Technological Advances
Jeremy's post reminds us, once again, of just how cinematic contemporary US television looks. Such observations pose serious challenges for us as scholars: how do we theorize the new TV aesthetic; and how do we identify the formal properties and open them out to meaning. Is this not another good example of how technological advancements and broadcast implementation are irrevocably changing not only how we study television but how it watch and think about it?
A Shift in Emphasis
Jeremy’s perceptive visual analysis of Sterling-Cooper’s corporate headquarters does underscore the debt this cookie-cutter layout owes to certain cinematic precedents, such as King Vidor’s The Crowd and especially Billy Wilder’s The Apartment, but what I find most interesting is how he also demonstrates a shift in emphasis.
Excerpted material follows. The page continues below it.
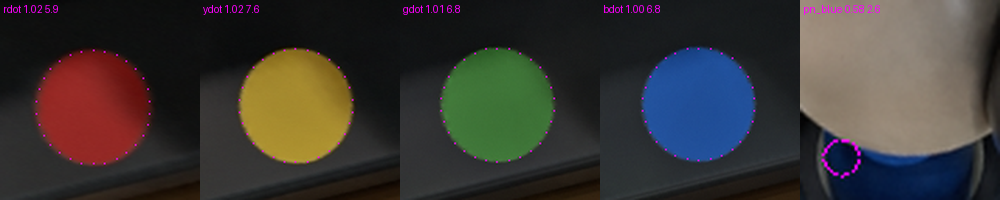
What strikes me most about both his and Allison’s posts is how the visual dynamics of this scene is less preoccupied with interrogating the old hot-button issues of conformity and how the rat race is dehumanizing, but more the stripping bare of how identity politics plays out in the way the setting is constructed and the shots are framed, which is probably more of where our passions lie in 2007-2009—as well as those of Mad Men’s creative team.
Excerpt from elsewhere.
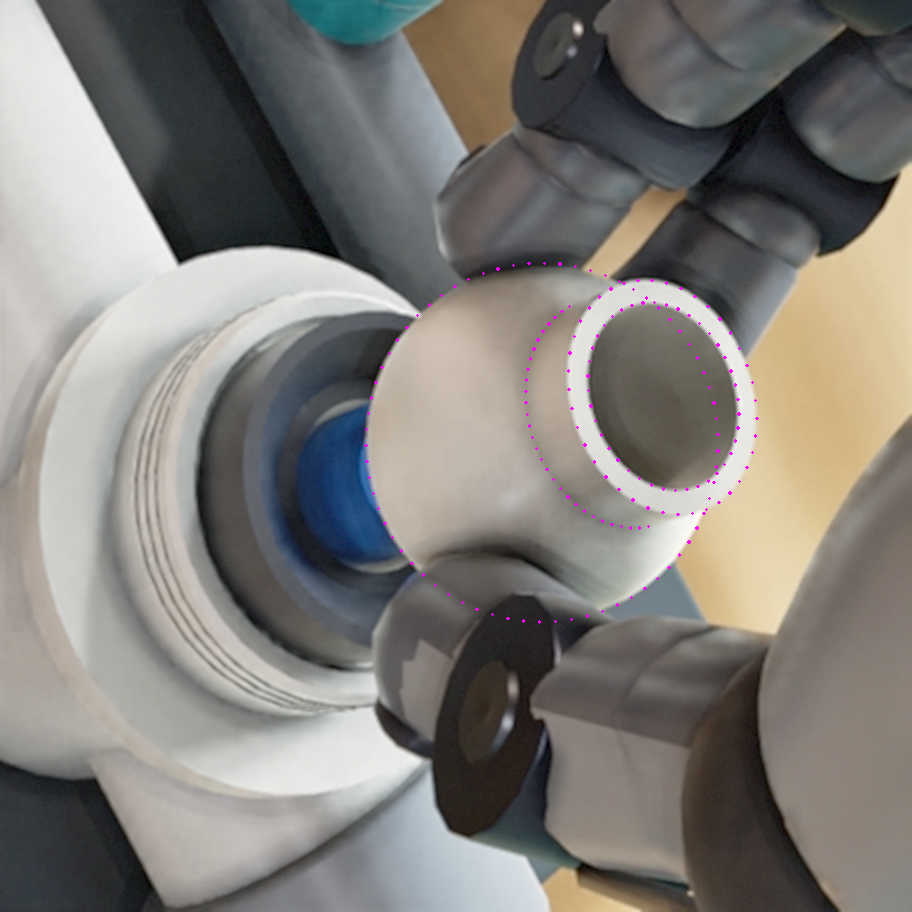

Re: Public and Private Spaces
Thanks, Allison, for pointing out the gender reversal of public/private space in MM. I didn't think of it in precisely those terms before. Also, I missed the obvious: The Crowd/Apartment victims of corporate dehumanization are both men while MM places women in those positions.
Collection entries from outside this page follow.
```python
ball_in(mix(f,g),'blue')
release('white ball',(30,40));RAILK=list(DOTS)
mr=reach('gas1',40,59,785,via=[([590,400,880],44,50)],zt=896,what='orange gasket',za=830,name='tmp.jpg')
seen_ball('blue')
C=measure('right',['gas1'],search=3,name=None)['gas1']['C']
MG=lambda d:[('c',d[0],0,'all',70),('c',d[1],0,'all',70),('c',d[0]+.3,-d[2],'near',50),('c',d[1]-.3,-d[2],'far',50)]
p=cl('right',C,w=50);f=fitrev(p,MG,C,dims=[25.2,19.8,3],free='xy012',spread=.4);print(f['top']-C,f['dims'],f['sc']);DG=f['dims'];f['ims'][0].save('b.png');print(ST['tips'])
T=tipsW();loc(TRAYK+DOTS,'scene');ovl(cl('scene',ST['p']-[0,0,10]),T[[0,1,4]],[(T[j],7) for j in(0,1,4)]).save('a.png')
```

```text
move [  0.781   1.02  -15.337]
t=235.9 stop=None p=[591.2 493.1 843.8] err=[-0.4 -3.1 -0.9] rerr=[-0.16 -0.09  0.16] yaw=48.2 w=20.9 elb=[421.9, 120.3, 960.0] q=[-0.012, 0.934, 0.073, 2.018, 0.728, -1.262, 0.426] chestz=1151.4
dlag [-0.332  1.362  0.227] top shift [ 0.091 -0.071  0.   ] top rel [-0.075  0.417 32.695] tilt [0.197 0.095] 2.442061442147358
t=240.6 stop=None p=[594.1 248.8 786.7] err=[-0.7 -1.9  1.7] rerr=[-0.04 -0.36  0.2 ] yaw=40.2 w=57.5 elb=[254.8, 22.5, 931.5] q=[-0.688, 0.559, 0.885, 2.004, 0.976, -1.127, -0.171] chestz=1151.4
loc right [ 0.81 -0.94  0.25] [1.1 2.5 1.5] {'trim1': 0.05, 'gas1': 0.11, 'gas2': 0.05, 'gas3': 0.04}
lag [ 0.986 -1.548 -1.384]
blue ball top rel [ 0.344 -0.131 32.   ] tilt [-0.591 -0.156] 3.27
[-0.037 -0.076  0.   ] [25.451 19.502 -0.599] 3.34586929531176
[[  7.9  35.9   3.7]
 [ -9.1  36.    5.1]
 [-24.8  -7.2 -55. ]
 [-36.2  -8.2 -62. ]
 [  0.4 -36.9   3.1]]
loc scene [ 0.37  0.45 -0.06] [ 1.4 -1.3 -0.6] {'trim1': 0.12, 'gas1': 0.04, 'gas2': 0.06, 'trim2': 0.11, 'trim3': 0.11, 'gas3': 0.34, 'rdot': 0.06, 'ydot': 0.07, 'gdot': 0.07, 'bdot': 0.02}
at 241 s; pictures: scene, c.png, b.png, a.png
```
I need to look more closely at the set design of the private offices next. Bertram Cooper's, with its Asian decor (feng shui, before feng shui was known in the West), most notably rejects the aesthetic repression of the fluorescent light grid; but Don's office and most of the others are also lit by fluorescents. How are they shot and how does he move beneath them?
And what of the sets outside of the Stirling-Cooper offices? I love Don's lover's beatnik pad! So anti-corporate! But then, so is Don and Betty's suburban home.
Lots to think about! Thanks, everyone, for your comments.
Jeremy Butler http://www.tcf.ua.edu/jbutler
Another Behind-the-Scenes Look (at Season 2)
My colleague, Chuck Kleinhans, pointed me in the direction of a piece from In Camera detailing some of the post-production work done on the eps in season 2:
http://motion.kodak.com/US/en/motion/Publications/In_Camera/Focus_on_Post/madMen.htm
There's also a piece in American Cinematographer that I link to above.
http://www.ascmag.com/magazine_dynamic/March2008/Television/page1.php
Jeremy Butler
http://www.tcf.ua.edu/jbutler
I think of cinemas,
A stunningly observant post from Jeremy!
BTW: I learned from John Ott's Health and Light that fluorescent lighting produces a kind of unreality because, like the "panoramic sleights" of the movies, it make use of our persistence of vision. The gas in the tube is sparked on a cycle adjusted to the human mind's ability to perceive difference. Movies are really slide shows that we can't perceive fast enough to see as they are. In a room with fluorescent lighting, the room is actually dark part of the time, but we don't detect the lack of illumination because our brains carry the image of the lit room over the dark hiatus. Much of Mad Men transpires in fluorescent unreality.